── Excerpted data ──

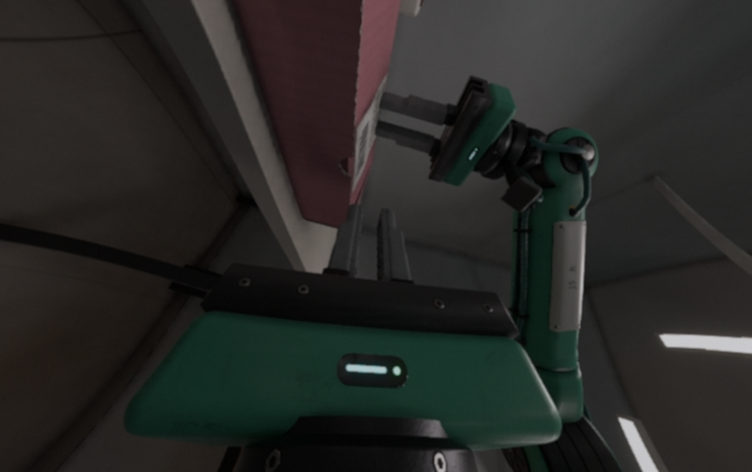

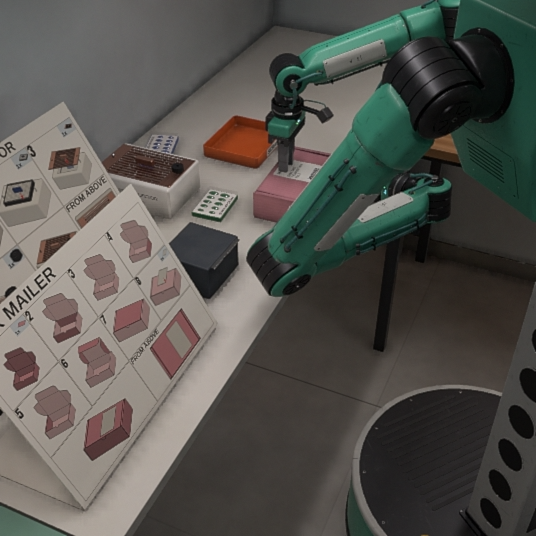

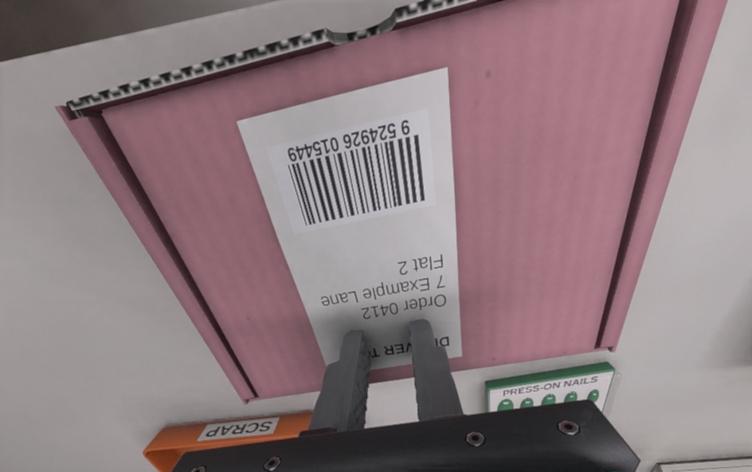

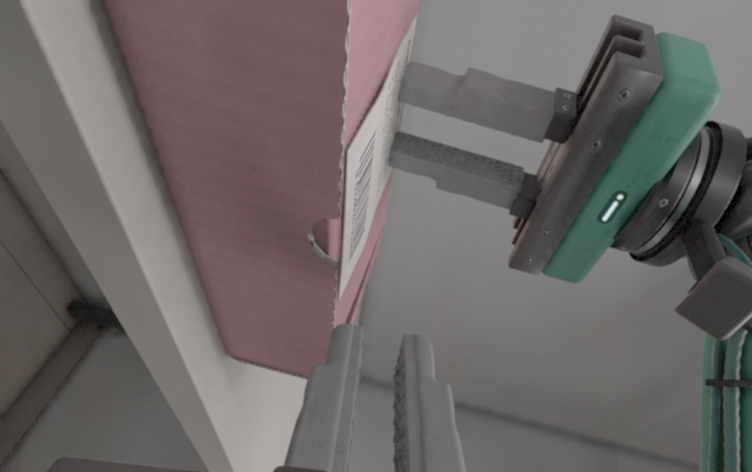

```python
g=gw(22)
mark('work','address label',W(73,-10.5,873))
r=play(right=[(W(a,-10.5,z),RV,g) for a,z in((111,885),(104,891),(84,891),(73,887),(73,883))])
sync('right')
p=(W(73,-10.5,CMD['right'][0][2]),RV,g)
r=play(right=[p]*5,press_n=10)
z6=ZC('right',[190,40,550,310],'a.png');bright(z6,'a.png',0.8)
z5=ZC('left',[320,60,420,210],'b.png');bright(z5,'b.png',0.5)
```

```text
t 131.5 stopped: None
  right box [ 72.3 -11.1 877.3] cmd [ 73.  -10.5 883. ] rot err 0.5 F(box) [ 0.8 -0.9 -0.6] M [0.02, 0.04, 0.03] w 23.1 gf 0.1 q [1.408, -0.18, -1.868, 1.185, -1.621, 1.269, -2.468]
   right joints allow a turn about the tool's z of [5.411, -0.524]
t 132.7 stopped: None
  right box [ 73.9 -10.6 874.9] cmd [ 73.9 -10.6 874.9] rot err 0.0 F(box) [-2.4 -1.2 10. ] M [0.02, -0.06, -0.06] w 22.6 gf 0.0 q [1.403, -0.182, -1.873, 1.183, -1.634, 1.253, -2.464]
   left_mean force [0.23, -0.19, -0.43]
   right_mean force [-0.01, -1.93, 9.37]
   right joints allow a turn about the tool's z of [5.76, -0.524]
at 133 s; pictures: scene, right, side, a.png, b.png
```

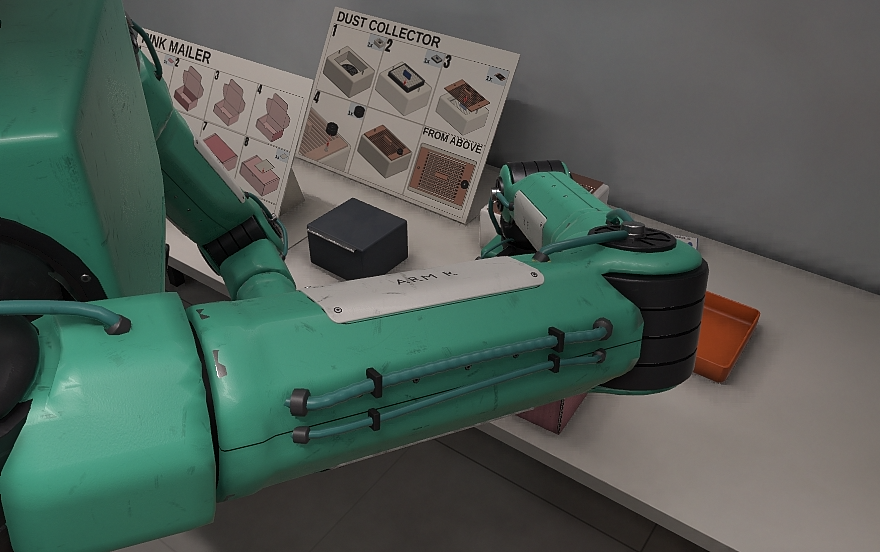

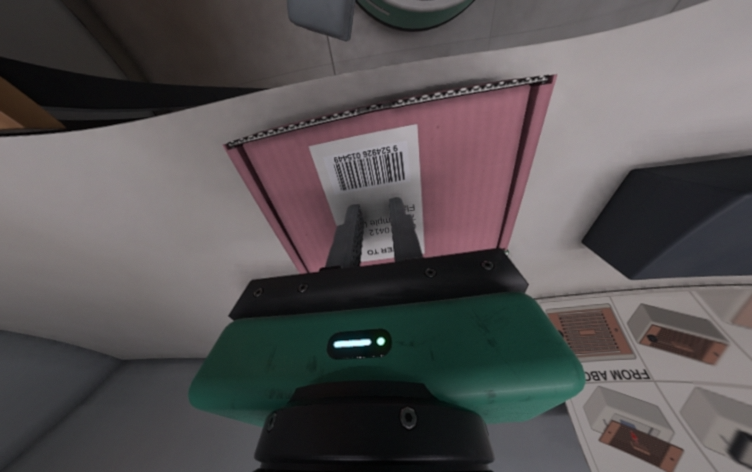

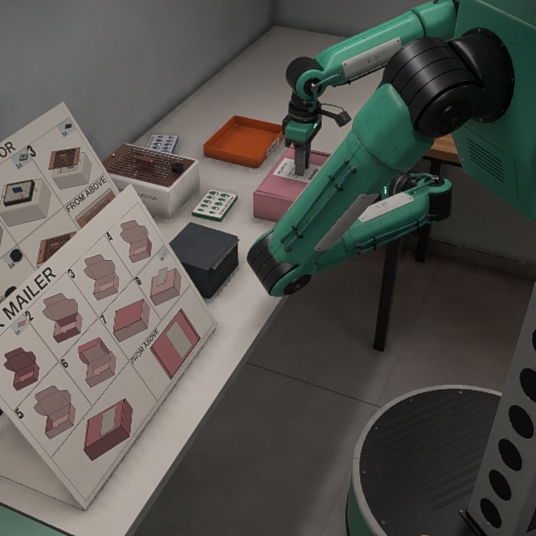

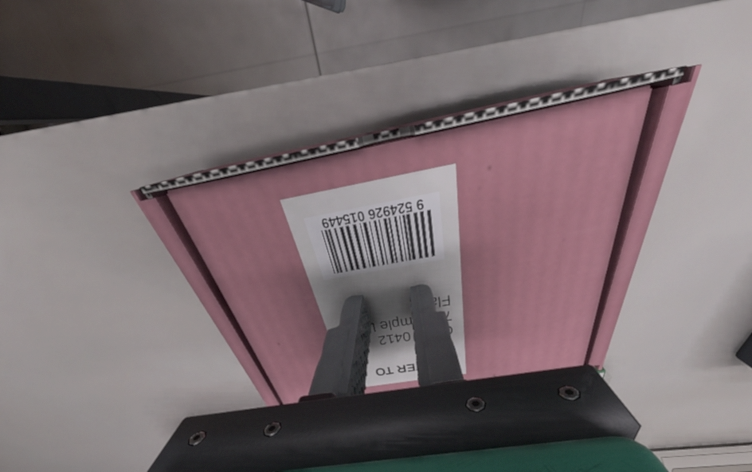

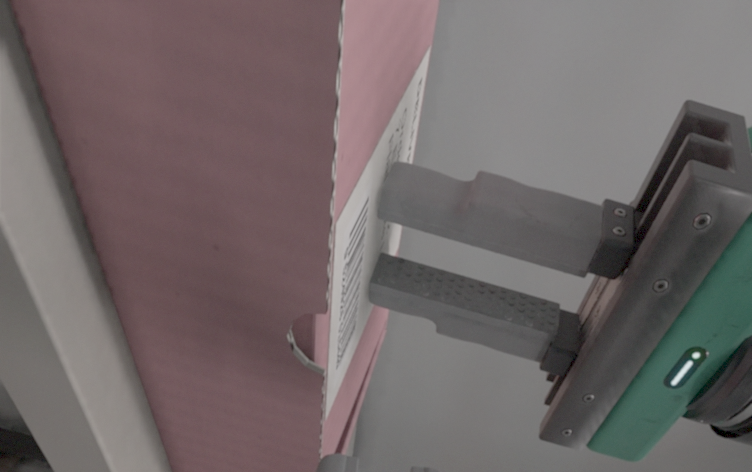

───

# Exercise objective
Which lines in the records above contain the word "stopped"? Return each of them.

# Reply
t 131.5 stopped: None
t 132.7 stopped: None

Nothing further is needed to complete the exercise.